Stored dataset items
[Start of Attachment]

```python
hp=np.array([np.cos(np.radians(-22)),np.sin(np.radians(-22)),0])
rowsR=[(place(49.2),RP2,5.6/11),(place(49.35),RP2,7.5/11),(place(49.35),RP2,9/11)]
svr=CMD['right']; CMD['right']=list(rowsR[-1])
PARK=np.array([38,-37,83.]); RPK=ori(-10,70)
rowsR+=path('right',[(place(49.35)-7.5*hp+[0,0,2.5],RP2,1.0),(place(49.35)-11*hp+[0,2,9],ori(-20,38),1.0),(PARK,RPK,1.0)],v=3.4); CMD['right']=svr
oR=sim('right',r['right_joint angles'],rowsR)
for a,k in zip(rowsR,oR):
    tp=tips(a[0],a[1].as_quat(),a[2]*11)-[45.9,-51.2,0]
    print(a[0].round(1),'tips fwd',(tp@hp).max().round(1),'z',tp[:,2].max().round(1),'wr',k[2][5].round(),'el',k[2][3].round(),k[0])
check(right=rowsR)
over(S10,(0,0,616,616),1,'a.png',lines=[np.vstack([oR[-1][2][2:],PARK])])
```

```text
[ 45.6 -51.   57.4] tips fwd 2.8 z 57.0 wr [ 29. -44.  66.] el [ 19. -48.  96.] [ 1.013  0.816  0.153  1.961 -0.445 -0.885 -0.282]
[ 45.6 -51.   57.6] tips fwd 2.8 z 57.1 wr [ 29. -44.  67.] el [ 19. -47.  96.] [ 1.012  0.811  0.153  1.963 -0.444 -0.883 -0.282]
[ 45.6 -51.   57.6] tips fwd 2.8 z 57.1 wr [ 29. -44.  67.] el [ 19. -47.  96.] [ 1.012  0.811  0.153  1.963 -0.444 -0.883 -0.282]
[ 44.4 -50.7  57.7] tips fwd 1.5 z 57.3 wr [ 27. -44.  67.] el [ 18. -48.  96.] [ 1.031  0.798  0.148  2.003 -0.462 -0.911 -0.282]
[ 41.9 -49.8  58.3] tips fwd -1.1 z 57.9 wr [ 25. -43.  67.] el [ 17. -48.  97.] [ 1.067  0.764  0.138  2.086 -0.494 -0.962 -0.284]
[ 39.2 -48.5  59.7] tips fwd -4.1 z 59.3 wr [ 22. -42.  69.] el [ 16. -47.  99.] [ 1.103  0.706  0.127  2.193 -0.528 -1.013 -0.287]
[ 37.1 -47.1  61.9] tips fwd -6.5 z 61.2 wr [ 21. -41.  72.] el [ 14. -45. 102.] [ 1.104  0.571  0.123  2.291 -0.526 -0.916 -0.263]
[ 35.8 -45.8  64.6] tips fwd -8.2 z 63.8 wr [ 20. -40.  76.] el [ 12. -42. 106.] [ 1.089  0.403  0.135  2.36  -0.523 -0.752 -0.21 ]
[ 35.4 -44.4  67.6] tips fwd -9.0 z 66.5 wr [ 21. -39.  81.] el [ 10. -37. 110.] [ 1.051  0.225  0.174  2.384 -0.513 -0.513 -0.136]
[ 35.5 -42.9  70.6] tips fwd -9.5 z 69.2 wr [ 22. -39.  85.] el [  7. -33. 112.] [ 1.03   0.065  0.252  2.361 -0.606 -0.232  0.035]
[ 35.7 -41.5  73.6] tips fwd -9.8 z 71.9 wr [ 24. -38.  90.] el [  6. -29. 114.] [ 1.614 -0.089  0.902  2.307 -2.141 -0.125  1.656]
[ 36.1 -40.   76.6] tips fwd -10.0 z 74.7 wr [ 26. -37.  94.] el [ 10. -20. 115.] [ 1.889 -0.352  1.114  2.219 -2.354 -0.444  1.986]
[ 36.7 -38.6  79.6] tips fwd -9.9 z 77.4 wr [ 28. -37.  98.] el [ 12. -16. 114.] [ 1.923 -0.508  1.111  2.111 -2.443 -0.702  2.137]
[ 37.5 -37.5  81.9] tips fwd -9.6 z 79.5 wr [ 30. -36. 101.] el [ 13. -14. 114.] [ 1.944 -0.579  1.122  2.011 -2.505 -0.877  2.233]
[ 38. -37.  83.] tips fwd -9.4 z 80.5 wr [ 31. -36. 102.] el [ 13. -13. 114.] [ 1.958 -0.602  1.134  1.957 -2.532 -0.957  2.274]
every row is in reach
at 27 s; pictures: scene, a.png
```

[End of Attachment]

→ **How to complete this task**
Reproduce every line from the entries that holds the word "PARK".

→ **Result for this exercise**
PARK=np.array([38,-37,83.]); RPK=ori(-10,70)
rowsR+=path('right',[(place(49.35)-7.5*hp+[0,0,2.5],RP2,1.0),(place(49.35)-11*hp+[0,2,9],ori(-20,38),1.0),(PARK,RPK,1.0)],v=3.4); CMD['right']=svr
over(S10,(0,0,616,616),1,'a.png',lines=[np.vstack([oR[-1][2][2:],PARK])])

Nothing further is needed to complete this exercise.